No tengo mucho que contar, la verdad, más que los días y las horas que me quedan para huir lejos. Todo lejos. Lo necesario para intentar recuperar el desorden mental que me suelen arrebatar los acontecimientos. Prefiero el caos a las veces que por mi azotea deja de correr el aire con la fuerza que necesito. La calma chicha maldita, culpable de que no haya corriente y los visillos de mi cerebro no se muevan lo más mínimo. Pero la sensación no dura demasiado. Lo que tarda un chusma en llamarme «comemierda» en un paso de cebra mientras saca medio cuerpo por la ventanilla y decirme que la próxima vez no frenará es suficiente. «Comemierda», con lo dientes bien apretados y con un crucifijo de oro que le cuelga del pescuezo como una cadena perpetua. El piropo no es agradable de primeras, pero ayuda a que mis neuronas, como mis pasos, aceleren el ritmo y se ventilen. Siempre se puede estar peor. Claro que sí.
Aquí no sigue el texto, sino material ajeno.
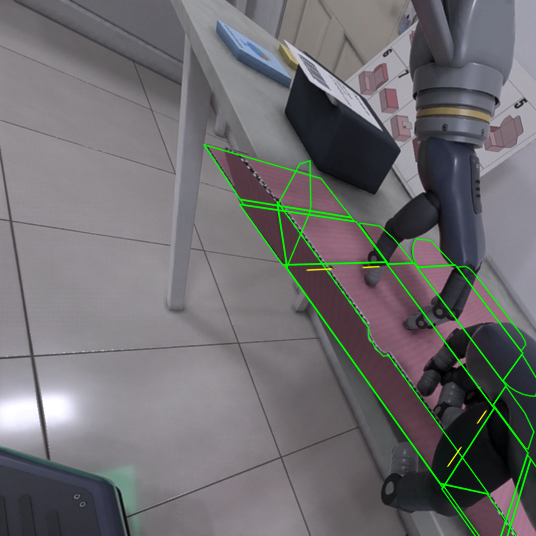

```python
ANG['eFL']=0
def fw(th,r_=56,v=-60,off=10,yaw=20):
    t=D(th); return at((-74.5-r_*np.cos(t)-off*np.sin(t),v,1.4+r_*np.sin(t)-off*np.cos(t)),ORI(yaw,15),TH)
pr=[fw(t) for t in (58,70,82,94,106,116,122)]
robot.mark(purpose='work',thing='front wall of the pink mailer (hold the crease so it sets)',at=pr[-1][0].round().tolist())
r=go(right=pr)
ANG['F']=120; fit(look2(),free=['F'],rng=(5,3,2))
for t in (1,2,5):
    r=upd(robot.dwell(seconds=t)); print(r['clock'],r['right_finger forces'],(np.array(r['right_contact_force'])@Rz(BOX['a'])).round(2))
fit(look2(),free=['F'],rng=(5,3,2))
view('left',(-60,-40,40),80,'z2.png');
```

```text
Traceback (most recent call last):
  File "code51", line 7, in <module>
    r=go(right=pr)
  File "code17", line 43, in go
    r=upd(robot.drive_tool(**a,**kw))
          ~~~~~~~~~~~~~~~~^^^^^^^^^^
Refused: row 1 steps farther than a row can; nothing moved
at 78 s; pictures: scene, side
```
Son muchas las cosas que me hacen medir mi estabilidad mental, más de las que quisiera, pero el problema es acertar con una referencia de garantías. Como la visita de mi tocayo el papa. El nombre debe ser lo único que tenemos en común, y afortunadamente para él no se escribe igual. Joseph ha venido a Madrid a vender las mismas frases lapidarias que la iglesia lleva vendiendo toda la vida. A mi modo de ver, con una gran agresividad verbal. Palabras más, palabras menos, el dardo envenenado que yo recibo es que todos los que no le siguen la corriente, los que no son «adictos a Benedicto», no son de fiar. Para nada. «Frente al relativismo y la mediocridad, surge la necesidad de esta radicalidad que testimonia la consagración como una pertenencia a dios sumamente amado», dijo. Tío, no me pinches que yo no te he hecho nada. Si no eres radical y de su bando eres un basurilla.
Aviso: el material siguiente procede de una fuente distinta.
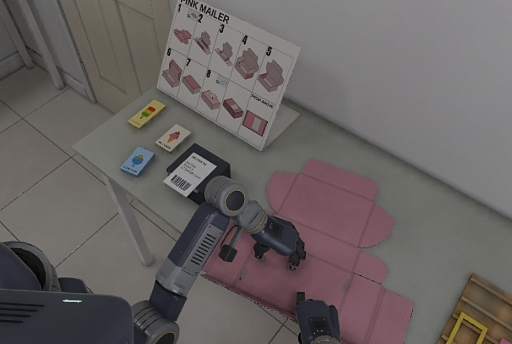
Sus discursos castigan continuamente a los que no le besan el anillo ni le llenan el cepillo. Lo segundo rima y duele más. Joseph se refirió a ellos como «esos que se creen dioses». Vaya por dios. Lo dice un hombre que, por encima del presidente de Apple, ocupa la cumbre de la pirámide jerárquica y empresarial más alta y rica del planeta. Con un patrimonio incalculable, viviendo en un palacio todo incluido y saliendo a la calle en una pompa indestructible.
También pidió a sus fieles que rezaran por todos los que no creen en dios y se alejan de la iglesia. No sé de dónde sacarán el tiempo, pero eso, más que generosidad, suena al cutre chantaje emocional de los jesuitas hasta que me dieron puerta por imposible hombre de bien. No como a la religiosa que el otro día resumió su entrevista papal asegurando que los ojos de Benedicto «son los ojos de Cristo, ves en ellos la verdad». Ahí tiene que haber algo más que una metáfora. Si no la hay es que los fundamentalistas son los que sólo ven arrugas, ojeras y muy mala leche.